Quello stesso Paese in cui alcuni idioti con una sciarpa al collo gli lanciavano banane o gridavano al suo indirizzo l’odioso “Non esistono negri italiani”. Sono certo che molti di quegli idioti ieri sono saltati di gioia e sono scesi in strada sventolando il bandierone alle prodezze del “negro italiano”. Io credo che Balotelli, espressione massima di quell’Italia multietnica di cui abbiamo contezza assistendo all’uscita dei bambini da una qualsiasi scuola elementare, abbia una grande responsabilità. Posso solo immaginare le ragioni della sua rabbia e comprendere la sua idiosincrasia per il sorriso. Ma spero che lui capisca che le sue imprese sportive possono scardinare una difesa ben più arcigna di quella tedesca: quella della ritrosia all’integrazione tra gli italiani.

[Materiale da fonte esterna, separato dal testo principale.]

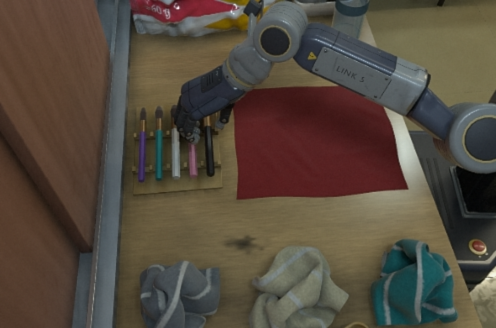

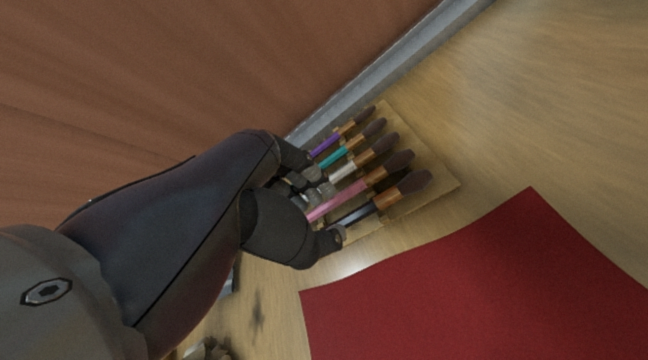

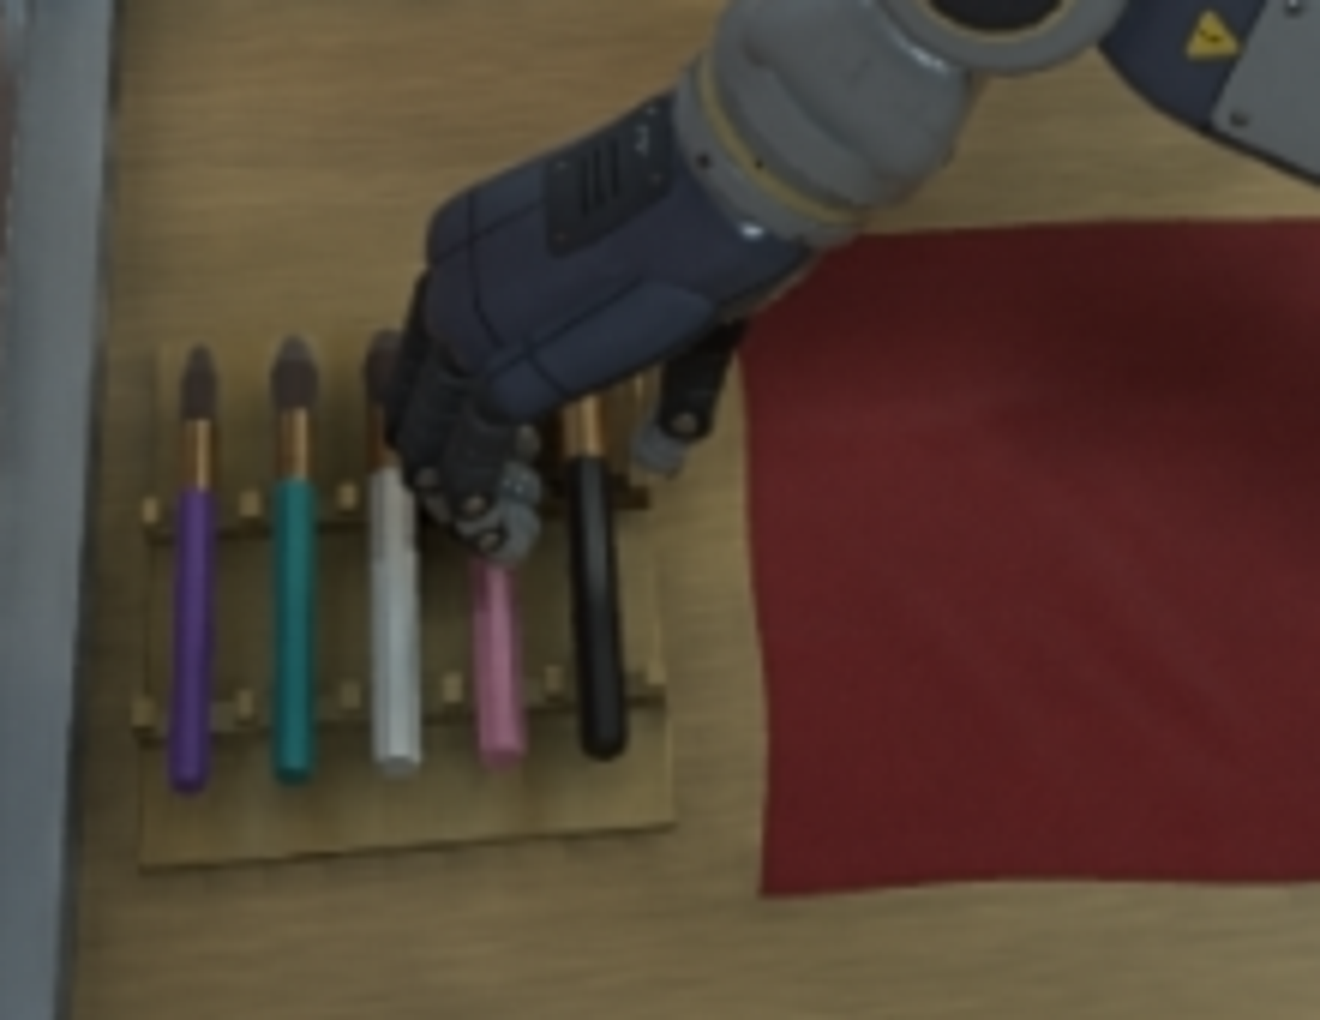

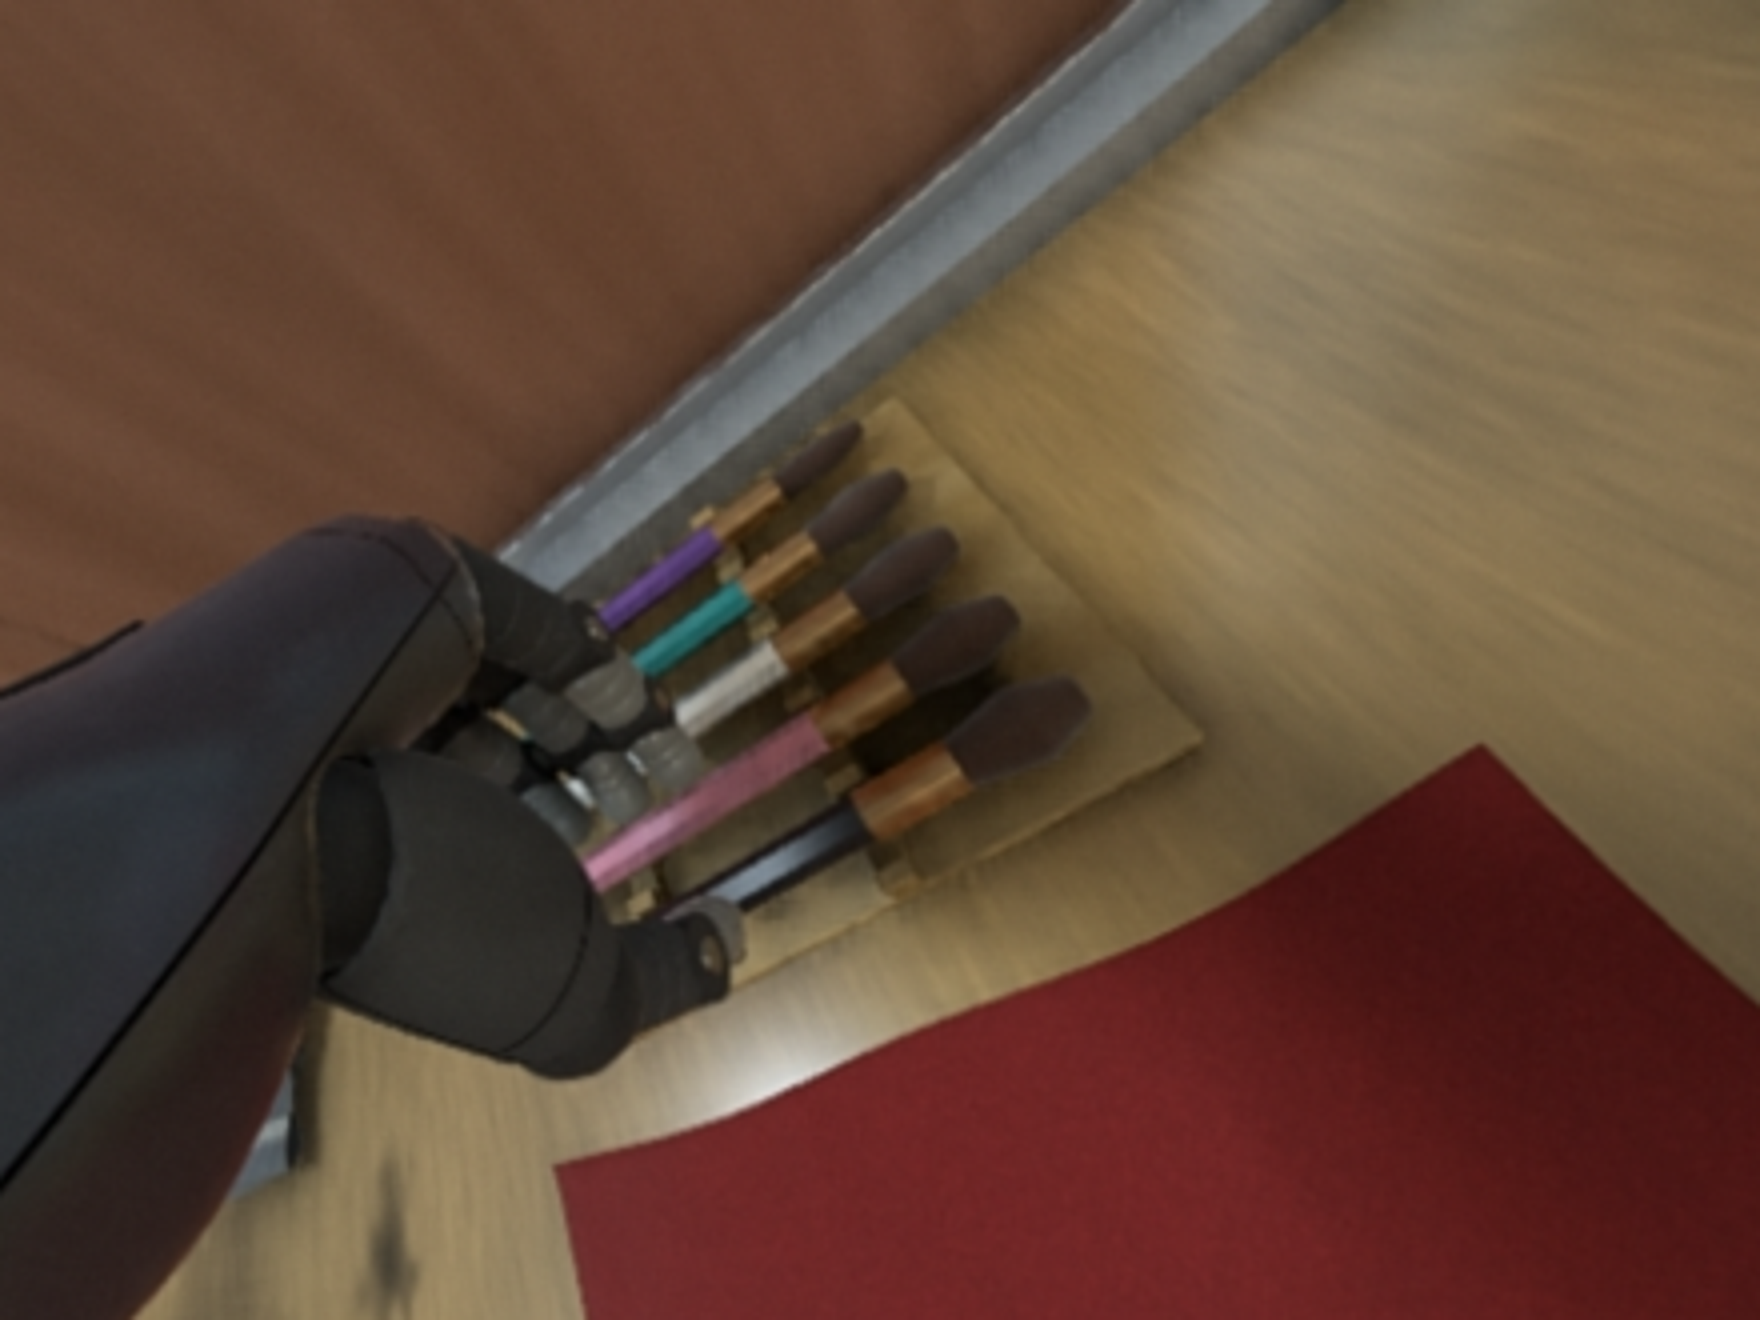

Deve capire, il rabbioso Super Mario, che la sua storia a lieto fine può dare speranza alle migliaia di ragazzini italiani neri, gialli o misti che ancor oggi nei campetti e nelle scuole sono costretti a subire ciò che lui ha subito in passato. Che anche grazie a lui i politici, sempre pronti a salire sul carro dei vincitori, possono finalmente affrontare la riforma della legge sul diritto di cittadinanza. Perché non si può pensare che esistono “negri italiani” solo quando uno di loro segna una doppietta ai panzer della Merkel che peraltro schierano un turco, un ghanese e un tunisino. Mario Calimero Balotelli ha una grande occasione per segnare gol ben più importanti di quelli di Varsavia. La sfrutti con la gioia di un sorriso, non la disperda dietro la rabbia del suo grugno.